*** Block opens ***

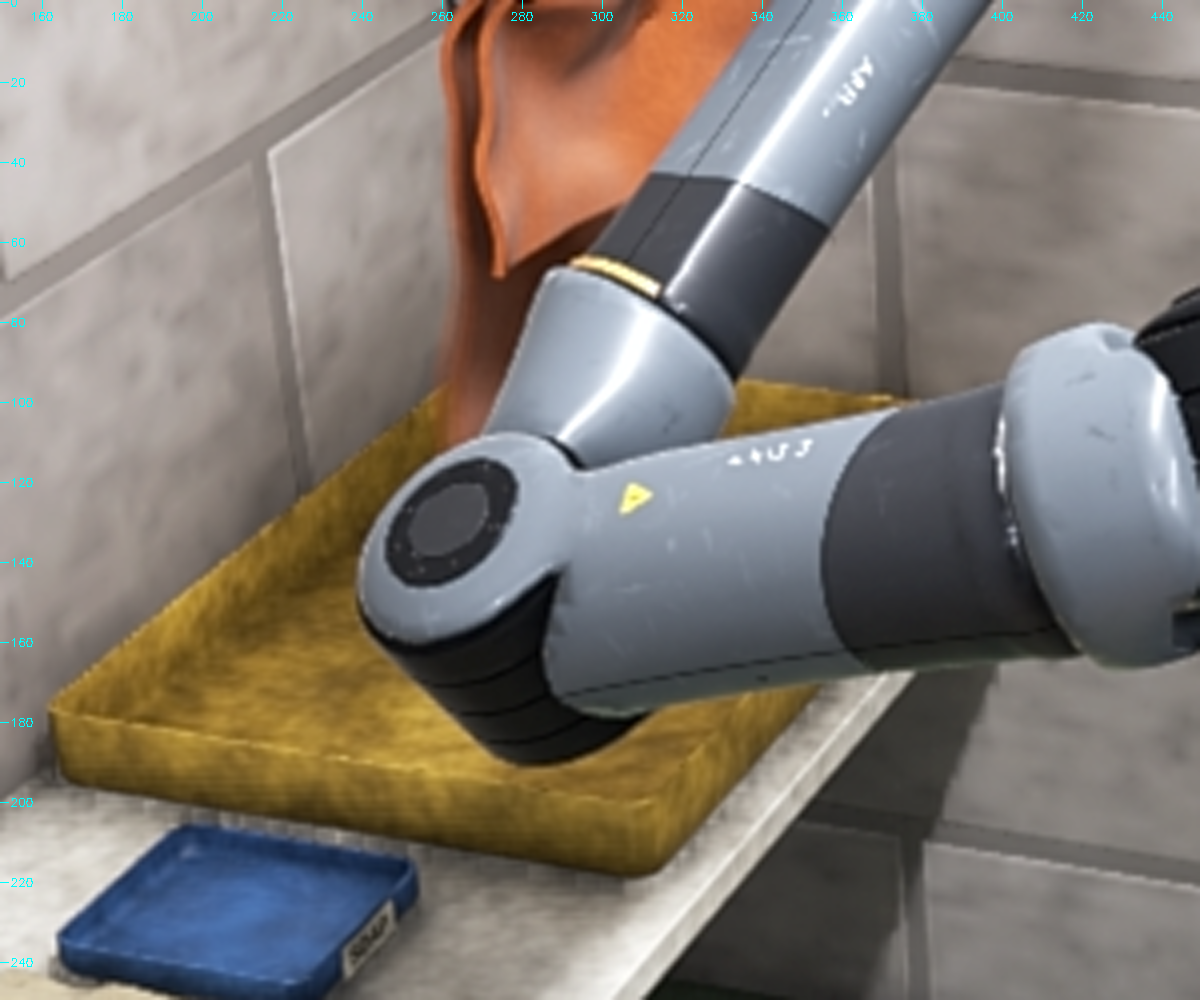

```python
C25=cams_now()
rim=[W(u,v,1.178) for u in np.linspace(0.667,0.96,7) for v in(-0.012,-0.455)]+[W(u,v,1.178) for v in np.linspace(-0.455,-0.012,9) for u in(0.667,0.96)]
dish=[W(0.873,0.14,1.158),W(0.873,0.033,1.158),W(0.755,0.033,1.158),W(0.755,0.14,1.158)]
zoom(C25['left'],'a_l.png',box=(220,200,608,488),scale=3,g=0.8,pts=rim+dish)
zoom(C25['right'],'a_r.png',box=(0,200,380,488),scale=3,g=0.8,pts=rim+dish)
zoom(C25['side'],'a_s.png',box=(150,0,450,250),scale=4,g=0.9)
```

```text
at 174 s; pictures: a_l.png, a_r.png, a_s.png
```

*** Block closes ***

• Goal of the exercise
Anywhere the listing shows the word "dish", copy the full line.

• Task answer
dish=[W(0.873,0.14,1.158),W(0.873,0.033,1.158),W(0.755,0.033,1.158),W(0.755,0.14,1.158)]
zoom(C25['left'],'a_l.png',box=(220,200,608,488),scale=3,g=0.8,pts=rim+dish)
zoom(C25['right'],'a_r.png',box=(0,200,380,488),scale=3,g=0.8,pts=rim+dish)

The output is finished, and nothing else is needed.